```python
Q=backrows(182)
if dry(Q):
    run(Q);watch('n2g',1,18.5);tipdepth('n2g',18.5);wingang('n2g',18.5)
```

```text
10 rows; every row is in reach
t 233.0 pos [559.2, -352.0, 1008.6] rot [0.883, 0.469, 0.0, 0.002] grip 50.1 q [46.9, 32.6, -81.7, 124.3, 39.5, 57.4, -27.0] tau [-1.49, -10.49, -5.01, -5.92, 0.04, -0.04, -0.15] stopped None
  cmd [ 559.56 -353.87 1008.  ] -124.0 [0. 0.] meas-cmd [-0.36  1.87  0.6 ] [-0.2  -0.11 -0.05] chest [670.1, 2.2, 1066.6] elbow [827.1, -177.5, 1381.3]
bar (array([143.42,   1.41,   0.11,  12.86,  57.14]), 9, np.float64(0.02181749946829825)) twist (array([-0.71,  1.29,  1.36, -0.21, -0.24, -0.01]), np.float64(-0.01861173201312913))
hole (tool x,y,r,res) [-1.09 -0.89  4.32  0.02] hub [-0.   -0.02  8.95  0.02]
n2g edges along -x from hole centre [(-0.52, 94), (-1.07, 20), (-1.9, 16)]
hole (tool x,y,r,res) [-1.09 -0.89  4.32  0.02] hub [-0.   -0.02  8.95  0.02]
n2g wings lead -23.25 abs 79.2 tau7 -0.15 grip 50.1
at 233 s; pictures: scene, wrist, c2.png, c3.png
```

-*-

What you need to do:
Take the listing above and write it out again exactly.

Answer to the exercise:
```python
Q=backrows(182)
if dry(Q):
    run(Q);watch('n2g',1,18.5);tipdepth('n2g',18.5);wingang('n2g',18.5)
```

```text
10 rows; every row is in reach
t 233.0 pos [559.2, -352.0, 1008.6] rot [0.883, 0.469, 0.0, 0.002] grip 50.1 q [46.9, 32.6, -81.7, 124.3, 39.5, 57.4, -27.0] tau [-1.49, -10.49, -5.01, -5.92, 0.04, -0.04, -0.15] stopped None
  cmd [ 559.56 -353.87 1008.  ] -124.0 [0. 0.] meas-cmd [-0.36  1.87  0.6 ] [-0.2  -0.11 -0.05] chest [670.1, 2.2, 1066.6] elbow [827.1, -177.5, 1381.3]
bar (array([143.42,   1.41,   0.11,  12.86,  57.14]), 9, np.float64(0.02181749946829825)) twist (array([-0.71,  1.29,  1.36, -0.21, -0.24, -0.01]), np.float64(-0.01861173201312913))
hole (tool x,y,r,res) [-1.09 -0.89  4.32  0.02] hub [-0.   -0.02  8.95  0.02]
n2g edges along -x from hole centre [(-0.52, 94), (-1.07, 20), (-1.9, 16)]
hole (tool x,y,r,res) [-1.09 -0.89  4.32  0.02] hub [-0.   -0.02  8.95  0.02]
n2g wings lead -23.25 abs 79.2 tau7 -0.15 grip 50.1
at 233 s; pictures: scene, wrist, c2.png, c3.png
```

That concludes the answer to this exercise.